“Walk on Water”, 4×4 oil on canvas, framed
Last 31 in 31, I made a small painting and wrote a poem titled Audacity that began with this line: “What if instead of eggshells, I walked on water?”
It’s been a full year, and I’m here to report that although I hoped it might be prophetic, it turns out it was mostly aspirational. I still find myself constantly picking little white shells from my heels.
I still love the image, though. It immediately brings to mind the story of Peter, who also walked on water—at least for a time. As a child, I heard this story mostly as a cautionary tale about uncertainty: how, when he noticed the wind, he became afraid and began to sink. Don’t do that, was the lesson I absorbed.
But I’ve come to see uncertainty differently. It doesn’t feel like the opposite of faith so much as the other side of the same coin. I wonder if faith, at its core, is simply a willingness to encounter doubt—to engage it honestly, and to ask for help when things become unbearable.

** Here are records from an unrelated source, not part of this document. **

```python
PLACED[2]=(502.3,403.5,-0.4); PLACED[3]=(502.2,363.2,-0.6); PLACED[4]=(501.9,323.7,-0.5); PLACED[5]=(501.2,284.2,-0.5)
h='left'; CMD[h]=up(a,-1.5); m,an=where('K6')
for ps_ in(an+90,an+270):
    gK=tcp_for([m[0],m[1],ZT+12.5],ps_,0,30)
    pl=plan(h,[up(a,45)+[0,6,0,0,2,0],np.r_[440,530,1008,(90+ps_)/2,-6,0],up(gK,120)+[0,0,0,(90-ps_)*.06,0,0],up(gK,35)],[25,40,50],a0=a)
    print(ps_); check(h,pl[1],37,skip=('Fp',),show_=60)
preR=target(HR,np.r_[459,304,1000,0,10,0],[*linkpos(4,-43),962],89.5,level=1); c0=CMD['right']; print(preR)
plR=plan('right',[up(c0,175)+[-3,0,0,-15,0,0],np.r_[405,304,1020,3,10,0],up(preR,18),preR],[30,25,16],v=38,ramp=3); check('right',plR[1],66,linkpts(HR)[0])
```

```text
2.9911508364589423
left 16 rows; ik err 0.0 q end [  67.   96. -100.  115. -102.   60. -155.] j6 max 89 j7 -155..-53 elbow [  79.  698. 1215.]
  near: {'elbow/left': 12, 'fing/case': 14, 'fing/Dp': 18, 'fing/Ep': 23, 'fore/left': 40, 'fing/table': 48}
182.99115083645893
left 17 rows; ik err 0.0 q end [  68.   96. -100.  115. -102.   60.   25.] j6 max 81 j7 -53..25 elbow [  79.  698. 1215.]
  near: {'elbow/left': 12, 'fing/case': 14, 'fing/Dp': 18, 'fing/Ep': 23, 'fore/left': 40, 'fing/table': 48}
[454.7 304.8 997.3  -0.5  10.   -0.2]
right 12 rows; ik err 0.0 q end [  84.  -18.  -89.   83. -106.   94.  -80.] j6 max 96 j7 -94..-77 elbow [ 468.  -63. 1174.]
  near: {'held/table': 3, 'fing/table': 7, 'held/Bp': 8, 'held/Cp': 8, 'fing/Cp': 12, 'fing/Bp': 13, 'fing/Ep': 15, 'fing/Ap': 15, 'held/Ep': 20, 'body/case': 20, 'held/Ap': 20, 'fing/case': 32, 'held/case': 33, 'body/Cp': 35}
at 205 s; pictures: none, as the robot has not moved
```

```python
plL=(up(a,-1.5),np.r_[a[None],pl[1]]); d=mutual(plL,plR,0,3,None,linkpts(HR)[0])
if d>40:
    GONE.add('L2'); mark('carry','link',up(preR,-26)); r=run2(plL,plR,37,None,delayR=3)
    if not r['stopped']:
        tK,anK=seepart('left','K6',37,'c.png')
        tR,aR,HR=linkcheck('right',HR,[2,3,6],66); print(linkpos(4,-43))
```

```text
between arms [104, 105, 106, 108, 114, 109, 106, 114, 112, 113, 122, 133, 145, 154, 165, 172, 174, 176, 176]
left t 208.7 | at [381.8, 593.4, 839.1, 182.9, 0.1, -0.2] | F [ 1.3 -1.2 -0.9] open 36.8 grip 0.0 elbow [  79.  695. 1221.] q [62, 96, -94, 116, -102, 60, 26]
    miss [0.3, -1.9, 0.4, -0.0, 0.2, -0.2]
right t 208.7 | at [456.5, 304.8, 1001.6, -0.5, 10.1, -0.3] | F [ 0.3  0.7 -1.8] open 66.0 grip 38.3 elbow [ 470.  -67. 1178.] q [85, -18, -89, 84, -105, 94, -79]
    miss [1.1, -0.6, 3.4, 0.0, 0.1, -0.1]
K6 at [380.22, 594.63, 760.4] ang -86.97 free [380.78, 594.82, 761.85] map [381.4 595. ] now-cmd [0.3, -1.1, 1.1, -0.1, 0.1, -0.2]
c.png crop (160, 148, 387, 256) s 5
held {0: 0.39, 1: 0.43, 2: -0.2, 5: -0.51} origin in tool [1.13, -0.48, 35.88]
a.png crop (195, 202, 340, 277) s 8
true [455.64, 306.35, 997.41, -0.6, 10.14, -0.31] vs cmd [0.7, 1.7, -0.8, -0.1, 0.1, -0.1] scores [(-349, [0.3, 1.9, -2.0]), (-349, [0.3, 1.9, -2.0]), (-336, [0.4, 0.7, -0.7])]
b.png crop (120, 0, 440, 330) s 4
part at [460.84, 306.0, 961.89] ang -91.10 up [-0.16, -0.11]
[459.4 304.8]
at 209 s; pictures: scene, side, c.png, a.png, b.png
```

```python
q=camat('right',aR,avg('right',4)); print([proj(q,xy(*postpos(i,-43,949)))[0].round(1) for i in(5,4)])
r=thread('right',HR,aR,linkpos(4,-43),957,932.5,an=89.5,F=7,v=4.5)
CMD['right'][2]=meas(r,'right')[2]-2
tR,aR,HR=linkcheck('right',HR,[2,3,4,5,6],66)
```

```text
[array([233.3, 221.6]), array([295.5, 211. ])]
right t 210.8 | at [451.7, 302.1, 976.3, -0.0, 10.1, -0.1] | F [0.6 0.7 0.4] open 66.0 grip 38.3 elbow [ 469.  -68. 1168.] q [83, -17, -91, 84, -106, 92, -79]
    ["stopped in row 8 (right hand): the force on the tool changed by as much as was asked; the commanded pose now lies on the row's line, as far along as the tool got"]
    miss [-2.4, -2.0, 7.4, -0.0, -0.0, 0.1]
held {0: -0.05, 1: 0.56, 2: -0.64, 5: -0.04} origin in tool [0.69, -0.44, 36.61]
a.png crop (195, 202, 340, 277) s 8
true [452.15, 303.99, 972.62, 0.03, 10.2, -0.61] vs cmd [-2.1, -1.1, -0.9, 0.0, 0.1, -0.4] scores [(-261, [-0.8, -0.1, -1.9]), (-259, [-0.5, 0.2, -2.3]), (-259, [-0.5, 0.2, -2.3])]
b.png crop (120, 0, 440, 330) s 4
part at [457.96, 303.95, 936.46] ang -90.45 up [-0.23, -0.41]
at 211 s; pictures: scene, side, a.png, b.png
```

Sometimes I wonder if my eggshell-walking is really just a crisis of faith: the belief that I can’t withstand the uncertainty of other people’s reactions, so I try to manage them through careful, calculated self-control.
I always imagine Peter climbing back into the boat of his “fishing bros” after nearly drowning, after having to cry out to be saved. Did they mock him? Take turns doing impressions of the moment he started to flail? Call his scream “girly?”
And did he—this is my hope—look at them and say something like: “Cool, cool. Sure, I’m drenched and shivering. But you know what else I am? A person who walked—walked!—on water.”